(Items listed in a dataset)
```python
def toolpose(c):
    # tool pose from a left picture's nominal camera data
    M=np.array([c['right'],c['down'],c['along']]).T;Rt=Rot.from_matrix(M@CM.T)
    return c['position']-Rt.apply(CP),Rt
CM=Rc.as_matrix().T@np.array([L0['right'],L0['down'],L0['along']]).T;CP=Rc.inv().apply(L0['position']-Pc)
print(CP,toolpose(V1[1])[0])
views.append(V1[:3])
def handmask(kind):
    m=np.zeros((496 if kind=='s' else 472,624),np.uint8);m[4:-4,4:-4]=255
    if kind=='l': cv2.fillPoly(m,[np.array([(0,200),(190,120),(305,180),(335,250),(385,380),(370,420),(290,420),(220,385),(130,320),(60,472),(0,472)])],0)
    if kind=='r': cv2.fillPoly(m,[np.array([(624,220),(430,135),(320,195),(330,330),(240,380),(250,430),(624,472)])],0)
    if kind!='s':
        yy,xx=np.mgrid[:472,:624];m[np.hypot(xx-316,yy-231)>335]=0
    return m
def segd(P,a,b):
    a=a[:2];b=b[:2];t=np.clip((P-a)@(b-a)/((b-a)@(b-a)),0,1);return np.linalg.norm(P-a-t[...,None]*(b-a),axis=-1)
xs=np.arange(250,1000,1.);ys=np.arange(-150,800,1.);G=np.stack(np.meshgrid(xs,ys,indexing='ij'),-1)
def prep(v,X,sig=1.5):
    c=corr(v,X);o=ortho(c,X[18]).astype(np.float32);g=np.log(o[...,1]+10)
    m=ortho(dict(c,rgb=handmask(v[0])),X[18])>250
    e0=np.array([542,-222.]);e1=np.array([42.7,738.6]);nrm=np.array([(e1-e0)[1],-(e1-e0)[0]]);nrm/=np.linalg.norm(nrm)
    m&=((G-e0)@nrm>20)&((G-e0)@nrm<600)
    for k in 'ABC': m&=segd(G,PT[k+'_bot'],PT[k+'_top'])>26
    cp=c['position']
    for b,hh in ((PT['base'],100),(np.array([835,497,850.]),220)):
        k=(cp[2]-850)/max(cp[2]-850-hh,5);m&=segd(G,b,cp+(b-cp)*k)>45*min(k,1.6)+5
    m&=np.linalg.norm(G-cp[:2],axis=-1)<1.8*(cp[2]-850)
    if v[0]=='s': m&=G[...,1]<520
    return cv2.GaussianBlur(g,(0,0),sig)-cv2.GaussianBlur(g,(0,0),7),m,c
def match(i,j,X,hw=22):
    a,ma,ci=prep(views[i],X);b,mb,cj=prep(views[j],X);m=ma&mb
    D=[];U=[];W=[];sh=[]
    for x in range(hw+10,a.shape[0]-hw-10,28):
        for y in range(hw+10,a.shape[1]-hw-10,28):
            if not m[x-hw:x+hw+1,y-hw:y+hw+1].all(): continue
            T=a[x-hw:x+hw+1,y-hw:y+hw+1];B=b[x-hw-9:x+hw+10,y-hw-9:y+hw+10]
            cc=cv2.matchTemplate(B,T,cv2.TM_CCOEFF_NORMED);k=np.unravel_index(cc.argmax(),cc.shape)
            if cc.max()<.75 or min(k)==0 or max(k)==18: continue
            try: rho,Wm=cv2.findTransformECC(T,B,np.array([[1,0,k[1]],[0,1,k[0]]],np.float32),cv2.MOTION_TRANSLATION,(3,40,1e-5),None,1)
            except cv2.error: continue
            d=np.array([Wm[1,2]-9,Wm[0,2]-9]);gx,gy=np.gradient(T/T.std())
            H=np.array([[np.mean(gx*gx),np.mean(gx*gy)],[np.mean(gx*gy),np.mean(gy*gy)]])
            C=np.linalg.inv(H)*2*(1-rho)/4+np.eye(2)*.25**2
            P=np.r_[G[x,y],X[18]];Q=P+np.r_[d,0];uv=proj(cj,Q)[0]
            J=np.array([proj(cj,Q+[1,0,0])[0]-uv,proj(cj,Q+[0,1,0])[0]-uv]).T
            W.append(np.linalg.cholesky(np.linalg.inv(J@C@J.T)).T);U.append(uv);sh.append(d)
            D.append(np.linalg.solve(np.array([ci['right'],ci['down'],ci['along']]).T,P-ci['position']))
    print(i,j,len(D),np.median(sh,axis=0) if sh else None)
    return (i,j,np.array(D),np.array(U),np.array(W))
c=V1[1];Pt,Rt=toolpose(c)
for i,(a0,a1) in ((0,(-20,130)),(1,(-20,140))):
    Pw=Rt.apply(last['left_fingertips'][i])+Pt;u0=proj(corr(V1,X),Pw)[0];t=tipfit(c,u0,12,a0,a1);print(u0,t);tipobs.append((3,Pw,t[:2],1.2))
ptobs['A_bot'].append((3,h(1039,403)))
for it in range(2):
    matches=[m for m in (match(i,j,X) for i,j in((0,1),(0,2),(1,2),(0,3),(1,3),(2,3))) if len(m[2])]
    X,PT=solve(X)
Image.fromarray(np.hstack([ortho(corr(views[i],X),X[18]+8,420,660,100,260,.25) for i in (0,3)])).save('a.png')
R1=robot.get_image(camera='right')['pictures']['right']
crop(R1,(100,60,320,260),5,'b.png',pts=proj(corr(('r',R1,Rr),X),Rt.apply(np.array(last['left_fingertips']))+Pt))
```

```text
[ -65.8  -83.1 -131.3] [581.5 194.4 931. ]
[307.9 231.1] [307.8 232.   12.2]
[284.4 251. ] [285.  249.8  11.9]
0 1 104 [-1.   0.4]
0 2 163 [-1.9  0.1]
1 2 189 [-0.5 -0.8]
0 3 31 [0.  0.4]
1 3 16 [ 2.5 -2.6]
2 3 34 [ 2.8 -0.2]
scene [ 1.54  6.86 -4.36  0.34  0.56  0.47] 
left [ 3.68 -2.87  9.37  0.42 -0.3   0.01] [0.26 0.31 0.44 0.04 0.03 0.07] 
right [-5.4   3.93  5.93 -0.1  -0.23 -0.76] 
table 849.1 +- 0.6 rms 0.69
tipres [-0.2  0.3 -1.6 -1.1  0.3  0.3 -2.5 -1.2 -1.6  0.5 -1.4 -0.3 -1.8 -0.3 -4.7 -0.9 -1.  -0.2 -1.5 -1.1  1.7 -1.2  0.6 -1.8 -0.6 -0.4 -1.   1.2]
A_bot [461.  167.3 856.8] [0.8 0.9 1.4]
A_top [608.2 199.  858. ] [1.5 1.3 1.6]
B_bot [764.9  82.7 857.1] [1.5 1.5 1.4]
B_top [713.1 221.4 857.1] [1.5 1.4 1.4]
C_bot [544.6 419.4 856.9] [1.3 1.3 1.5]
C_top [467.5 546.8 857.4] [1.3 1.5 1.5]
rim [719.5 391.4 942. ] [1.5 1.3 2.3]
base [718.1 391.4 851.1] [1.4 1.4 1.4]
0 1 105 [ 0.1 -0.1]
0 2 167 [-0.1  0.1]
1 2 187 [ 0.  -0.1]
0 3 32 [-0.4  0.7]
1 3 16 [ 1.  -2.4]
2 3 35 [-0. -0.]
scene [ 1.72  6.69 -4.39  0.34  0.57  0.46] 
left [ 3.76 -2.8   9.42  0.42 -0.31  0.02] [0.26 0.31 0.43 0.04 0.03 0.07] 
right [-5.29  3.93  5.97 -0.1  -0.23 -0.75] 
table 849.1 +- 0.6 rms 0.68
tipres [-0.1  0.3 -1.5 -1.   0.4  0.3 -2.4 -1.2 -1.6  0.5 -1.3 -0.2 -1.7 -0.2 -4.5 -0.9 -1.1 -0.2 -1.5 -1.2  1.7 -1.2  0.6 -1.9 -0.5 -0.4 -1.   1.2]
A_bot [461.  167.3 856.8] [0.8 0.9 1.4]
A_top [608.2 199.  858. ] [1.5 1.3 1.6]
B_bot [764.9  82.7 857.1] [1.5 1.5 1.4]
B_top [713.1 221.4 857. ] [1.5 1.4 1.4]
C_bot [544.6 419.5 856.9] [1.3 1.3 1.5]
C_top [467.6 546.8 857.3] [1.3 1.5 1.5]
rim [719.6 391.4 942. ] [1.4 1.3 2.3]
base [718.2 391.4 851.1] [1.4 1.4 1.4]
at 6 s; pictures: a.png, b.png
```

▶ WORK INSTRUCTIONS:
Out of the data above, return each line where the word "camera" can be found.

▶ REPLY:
    # tool pose from a left picture's nominal camera data
R1=robot.get_image(camera='right')['pictures']['right']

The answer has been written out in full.